A major international study has uncovered a new vulnerability in prostate cancer cells that could transform treatment. The study reveals a hidden weakness in prostate cancer cells — and a way to exploit it.
Prostate cancer is the second most common cancer in men worldwide. Although treatments like hormone therapy and AR-targeting drugs have helped many patients, resistance to these therapies is a major challenge.
Researchers from Australia and China have found two enzymes that help cancer resist treatment. The experiments show that by blocking these could supercharge existing drugs and open the door to new therapies. This could be a major step forward in overcoming drug resistance in advanced prostate cancer.

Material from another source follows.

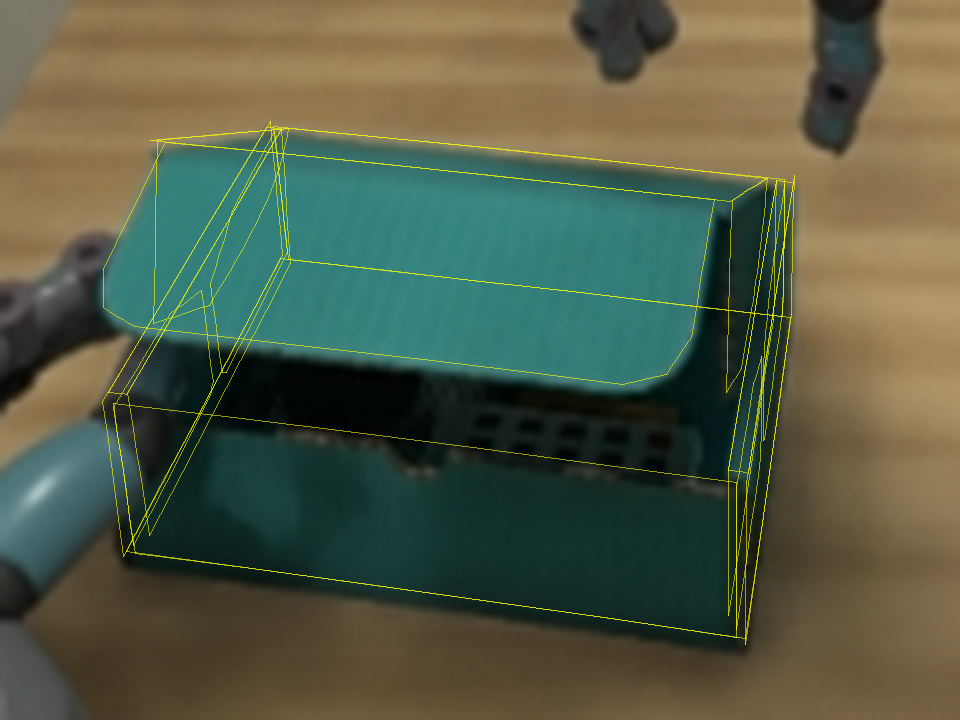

The research reveals that two enzymes — PDIA1 and PDIA5 — play a crucial role in helping prostate cancer cells grow, survive, and resist treatment. These enzymes act as molecular bodyguards for the androgen receptor (AR), a protein that fuels prostate cancer. When PDIA1 and PDIA5 are blocked, the AR becomes unstable and breaks down, leading to cancer cell death and tumour shrinkage in both lab-grown cells and animal models.

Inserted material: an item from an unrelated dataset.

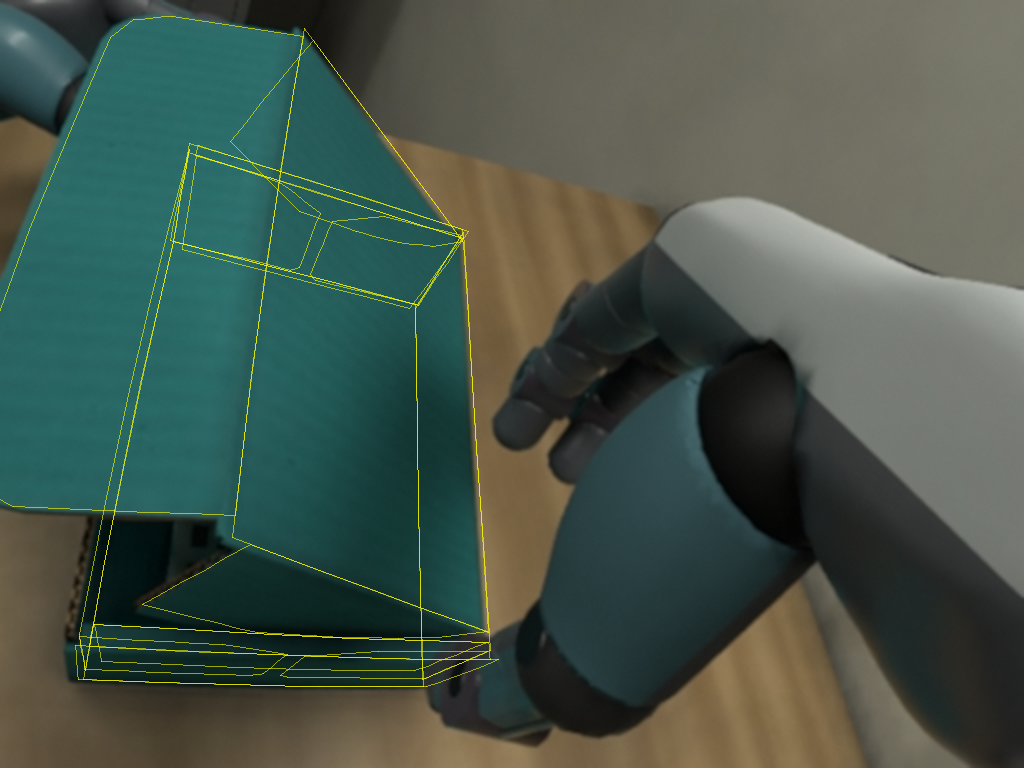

The scientists also found that combining drugs that block PDIA1 and PDIA5 with enzalutamide, a widely used prostate cancer medication, significantly boosted the treatment’s effectiveness.
“We’ve discovered a previously unknown mechanism that prostate cancer cells use to protect the androgen receptor, which is a key driver of the disease,” says senior author, Professor Luke Selth in a research note.

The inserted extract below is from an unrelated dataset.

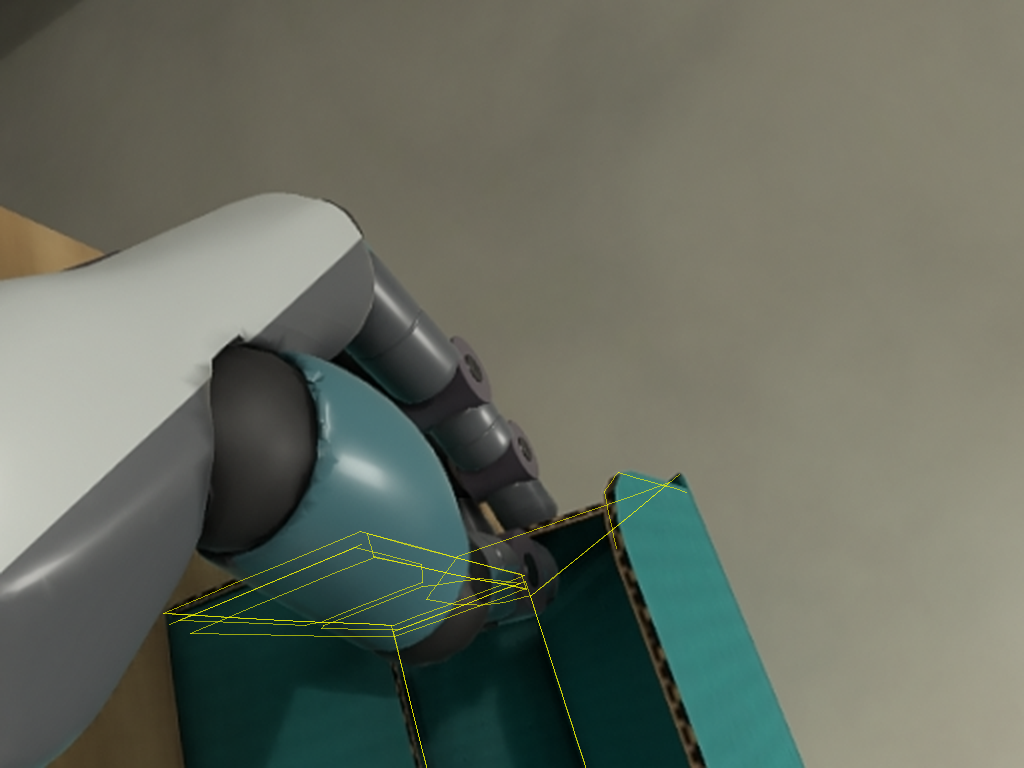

Selth adds: “By targeting these enzymes, we can destabilise the AR and make tumours more vulnerable to existing therapies like enzalutamide.”
The findings show that PDIA1 and PDIA5 are not just helpers of cancer growth but they’re also promising targets for new treatments that could work alongside existing drugs.
The role of these enzymes goes beyond protecting the AR. The study found that PDIA1 and PDIA5 also help cancer cells manage stress and maintain energy production.
Specifically, blocking them causes damage to the cells’ mitochondria — the parts of the cell that generate energy — and leads to oxidative stress, which further weakens the cancer. This dual impact of hits both the AR and the cancer’s energy supply makes these enzymes especially attractive targets.
While current drugs that block PDIA1 and PDIA5 show promise, more work is needed to make them safe and effective for use in patients. Some of the existing compounds may affect healthy cells, so future studies will focus on developing safer inhibitors.
The study appears in the journal Proceedings of the National Academy of Sciences. The research paper is titled “Protein disulfide isomerases regulate androgen receptor stability and promote prostate cancer cell growth and survival.”